Выбрать главу

Из раскидистого полустожка в тени липы Павло выдернул несколько снопов, чтобы настелить соломы в кузове под снятые яблоки, как подошла соседская девушка Оксана. Круглолицая, словно циркулем очерченное лицо, в забрызганных мелом штанах, она мерцала какими-то странными, словно размазанными по сковороде, белками-желтками глаз.

— Мама ваша, Павел Саввич, и клин ржи сеяла, а полустожок этот намолотили люди, чтобы хоть сарайчик обшить, вон крыша на нем провисла.

Он кинул в лицо сбитой с толку Оксане колючим смехом, словно остюками:

— Кто теперь соломой кроет? Перекроют черепицей или шифером.

— Кто перекроет? — не поняла. — Карамашиха? Сама ни шифера, ни черепицы не достанет.

— Нет у нее уже здоровья — покрывать и перекрывать… Известно кто — новый хозяин.

— Значит, не думаете назад возвращаться? На дедово наследство?

— Ни на дедово, ни на материно наследство… Для меня теперь отчее там, где врос в землю, где лучше… Мы с Ганкой на той неделе снова наведаемся, а как же, должны, ведь мать не хочет к нам перебираться.

— Куда уж в ее-то годы! Я утром-вечером заглядываю, тетка Федорка молоко носит, Захар Даньшин вот электропроводку починил, а то перегорела, а мать же ваша телевизор смотрит в боковушке, пусть там кино или футбол… Ну, курам зерна сыпнуть или для свиньи щирицы нарвать — я сыпну и нарву, коли не на ферме.

— В случае чего — отобьешь телеграмму в Хвощевку, ты знаешь. — И когда Оксана зашуршала брезентовыми штанами, сказал жене: — Слышь, жаловалась соседская девка, что о материной свинье хлопочет, а мы, дурные, забыли про свинью. А и то правда, для чего ей чужие заботы? Насливай каких-нибудь помоев, сухарей насобирай, пусть расквасятся — и сами накормим…

— Накормим, так сытая в дороге верещать не будет, как недорезанная, — догадалась смекалистая Ганя, рванувшись в сарайчик за корытом так, что пыль из-под ног…

…Брызги лунно-золотой воды с щебечущим шелестом разлетелись густым мерцающим цветком — и цветок уже не щебетал, упав на распростертое крыло пруда, и дорожка мерцала, словно гигантское огнистое перо на том крыле, и шершавые вскрики осоки остались на краю огнистого пера, уже плескали шелка потревоженных трав, и в забытье горько-пьяняще летелось меж землей и высветленным свечами восковых звезд небом, в песенно-соловьином хлюпанье. В песенно-соловьином хлюпанье, которым тревожились тальник и вербы на лугу, будто вспыхивая и пульсируя колокольчиками-колотушками птичьих сердец, будто эти колокольчики-колотушки выросли на ветках, и эти ветки цветут пронзительной ночной песней, которая льется и кипит, гаснет и зажигается, бьет и льет в звонкие головы, одурманивая.
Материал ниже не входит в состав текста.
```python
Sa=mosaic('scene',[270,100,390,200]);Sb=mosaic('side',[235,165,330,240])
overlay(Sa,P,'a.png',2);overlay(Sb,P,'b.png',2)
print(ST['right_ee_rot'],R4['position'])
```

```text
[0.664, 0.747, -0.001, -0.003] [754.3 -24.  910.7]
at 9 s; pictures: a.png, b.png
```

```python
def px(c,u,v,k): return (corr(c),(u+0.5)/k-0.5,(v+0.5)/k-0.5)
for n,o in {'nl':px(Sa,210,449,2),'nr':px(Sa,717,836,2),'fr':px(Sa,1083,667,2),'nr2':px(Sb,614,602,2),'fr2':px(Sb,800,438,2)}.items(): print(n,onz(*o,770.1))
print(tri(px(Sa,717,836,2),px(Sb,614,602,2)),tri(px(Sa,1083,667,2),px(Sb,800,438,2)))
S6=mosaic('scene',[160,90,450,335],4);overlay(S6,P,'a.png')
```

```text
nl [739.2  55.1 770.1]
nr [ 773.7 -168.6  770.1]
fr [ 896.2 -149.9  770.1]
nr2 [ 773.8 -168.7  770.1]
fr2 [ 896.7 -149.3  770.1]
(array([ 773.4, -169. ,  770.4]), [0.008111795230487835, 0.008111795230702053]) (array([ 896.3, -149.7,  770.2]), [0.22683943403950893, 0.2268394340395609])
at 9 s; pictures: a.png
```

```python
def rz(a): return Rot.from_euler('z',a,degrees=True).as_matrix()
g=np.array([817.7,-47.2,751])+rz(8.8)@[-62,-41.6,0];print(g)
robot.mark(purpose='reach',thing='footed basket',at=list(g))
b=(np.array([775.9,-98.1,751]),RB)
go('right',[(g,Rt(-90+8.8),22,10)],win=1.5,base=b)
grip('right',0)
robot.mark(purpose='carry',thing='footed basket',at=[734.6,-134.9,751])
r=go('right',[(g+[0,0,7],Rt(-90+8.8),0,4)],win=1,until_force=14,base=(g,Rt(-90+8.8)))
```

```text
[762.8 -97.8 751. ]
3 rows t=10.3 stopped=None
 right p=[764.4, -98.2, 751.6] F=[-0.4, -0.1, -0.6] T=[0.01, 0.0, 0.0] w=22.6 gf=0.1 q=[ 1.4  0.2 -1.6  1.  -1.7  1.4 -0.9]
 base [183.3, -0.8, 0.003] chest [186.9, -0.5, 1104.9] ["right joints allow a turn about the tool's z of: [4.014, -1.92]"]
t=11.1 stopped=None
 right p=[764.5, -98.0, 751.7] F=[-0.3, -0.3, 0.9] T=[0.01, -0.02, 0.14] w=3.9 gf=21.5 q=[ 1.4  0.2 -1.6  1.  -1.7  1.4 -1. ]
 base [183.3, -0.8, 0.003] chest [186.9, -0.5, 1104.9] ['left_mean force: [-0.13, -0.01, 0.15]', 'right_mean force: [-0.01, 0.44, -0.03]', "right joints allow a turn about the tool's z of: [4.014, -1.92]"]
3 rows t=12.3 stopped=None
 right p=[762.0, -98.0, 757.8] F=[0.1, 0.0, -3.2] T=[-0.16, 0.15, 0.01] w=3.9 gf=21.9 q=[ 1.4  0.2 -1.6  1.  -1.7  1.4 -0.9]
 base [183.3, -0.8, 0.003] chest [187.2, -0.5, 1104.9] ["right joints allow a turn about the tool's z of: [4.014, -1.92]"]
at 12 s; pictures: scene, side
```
Савва был — и словно Саввы не было, она лежала навзничь на шелковой земле, земля обнимала холодно-пахучими объятиями трав и луговых ромашек, и она чувствовала себя так, будто земля расцвела ее сердцем и ее любовью, как тальник и вербы расцвели соловьиной песней, и она ощущала на себе желанные руки земли, напоминавшие руки Саввы, и на своих устах ощущала мглистую улыбку земли, что также напоминала улыбку Саввы, а она всем естеством чувствовала бездну любви родной земли, которой не могла не покориться безоглядно, ибо жаждала материнства, каким могла осчастливить щедрая весенняя земля, хотелось сына от земли, первенца-мизинца, похожего на соловьиный дурман, и чтоб очи его блестели, как те горькие звезды, летящие вверху…

Поросенок хотя и выхлебал корыто пойла с сухарями и очистками, но в мешок лезть вовсе не хотел, крутил мордой и повизгивал. А когда мешок устроили в кузов, он среди узлов рябью рябился, зыбью зыбился и хрюкал сердито, пришлось задний борт закрывать, чтоб не вывалился сгоряча еще тут, на усадьбе. Конечно же следует оттарабанить в Хвощевку, там и присмотр за ним будет и быстро вес наберет, а то похож на борзую, ведь у соседской девки гулянка в голове, а не чужой поросенок.